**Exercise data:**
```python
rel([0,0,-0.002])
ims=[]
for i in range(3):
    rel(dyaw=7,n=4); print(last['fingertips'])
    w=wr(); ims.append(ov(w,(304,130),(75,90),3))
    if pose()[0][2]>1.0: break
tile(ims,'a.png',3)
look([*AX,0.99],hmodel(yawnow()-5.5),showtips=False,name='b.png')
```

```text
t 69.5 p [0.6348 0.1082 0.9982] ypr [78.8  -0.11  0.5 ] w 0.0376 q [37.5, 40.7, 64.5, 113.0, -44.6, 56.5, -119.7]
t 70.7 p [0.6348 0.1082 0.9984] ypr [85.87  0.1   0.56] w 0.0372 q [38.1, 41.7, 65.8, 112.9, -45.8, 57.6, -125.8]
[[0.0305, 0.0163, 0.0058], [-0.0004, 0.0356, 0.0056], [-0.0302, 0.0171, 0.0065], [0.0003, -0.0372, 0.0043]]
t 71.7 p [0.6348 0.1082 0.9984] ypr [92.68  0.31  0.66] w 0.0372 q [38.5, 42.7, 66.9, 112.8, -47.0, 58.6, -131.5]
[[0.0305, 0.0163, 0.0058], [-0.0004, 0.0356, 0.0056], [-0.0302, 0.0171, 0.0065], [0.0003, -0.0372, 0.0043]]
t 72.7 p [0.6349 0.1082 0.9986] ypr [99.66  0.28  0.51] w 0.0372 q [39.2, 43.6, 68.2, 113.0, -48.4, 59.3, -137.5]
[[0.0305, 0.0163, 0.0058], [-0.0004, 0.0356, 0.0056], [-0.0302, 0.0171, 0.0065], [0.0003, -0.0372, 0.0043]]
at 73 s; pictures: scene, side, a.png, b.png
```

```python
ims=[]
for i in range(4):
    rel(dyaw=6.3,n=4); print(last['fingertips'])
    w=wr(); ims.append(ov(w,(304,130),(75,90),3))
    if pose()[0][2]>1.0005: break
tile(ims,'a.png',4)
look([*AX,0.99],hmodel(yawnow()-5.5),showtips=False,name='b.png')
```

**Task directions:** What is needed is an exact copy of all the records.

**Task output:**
```python
rel([0,0,-0.002])
ims=[]
for i in range(3):
    rel(dyaw=7,n=4); print(last['fingertips'])
    w=wr(); ims.append(ov(w,(304,130),(75,90),3))
    if pose()[0][2]>1.0: break
tile(ims,'a.png',3)
look([*AX,0.99],hmodel(yawnow()-5.5),showtips=False,name='b.png')
```

```text
t 69.5 p [0.6348 0.1082 0.9982] ypr [78.8  -0.11  0.5 ] w 0.0376 q [37.5, 40.7, 64.5, 113.0, -44.6, 56.5, -119.7]
t 70.7 p [0.6348 0.1082 0.9984] ypr [85.87  0.1   0.56] w 0.0372 q [38.1, 41.7, 65.8, 112.9, -45.8, 57.6, -125.8]
[[0.0305, 0.0163, 0.0058], [-0.0004, 0.0356, 0.0056], [-0.0302, 0.0171, 0.0065], [0.0003, -0.0372, 0.0043]]
t 71.7 p [0.6348 0.1082 0.9984] ypr [92.68  0.31  0.66] w 0.0372 q [38.5, 42.7, 66.9, 112.8, -47.0, 58.6, -131.5]
[[0.0305, 0.0163, 0.0058], [-0.0004, 0.0356, 0.0056], [-0.0302, 0.0171, 0.0065], [0.0003, -0.0372, 0.0043]]
t 72.7 p [0.6349 0.1082 0.9986] ypr [99.66  0.28  0.51] w 0.0372 q [39.2, 43.6, 68.2, 113.0, -48.4, 59.3, -137.5]
[[0.0305, 0.0163, 0.0058], [-0.0004, 0.0356, 0.0056], [-0.0302, 0.0171, 0.0065], [0.0003, -0.0372, 0.0043]]
at 73 s; pictures: scene, side, a.png, b.png
```

```python
ims=[]
for i in range(4):
    rel(dyaw=6.3,n=4); print(last['fingertips'])
    w=wr(); ims.append(ov(w,(304,130),(75,90),3))
    if pose()[0][2]>1.0005: break
tile(ims,'a.png',4)
look([*AX,0.99],hmodel(yawnow()-5.5),showtips=False,name='b.png')
```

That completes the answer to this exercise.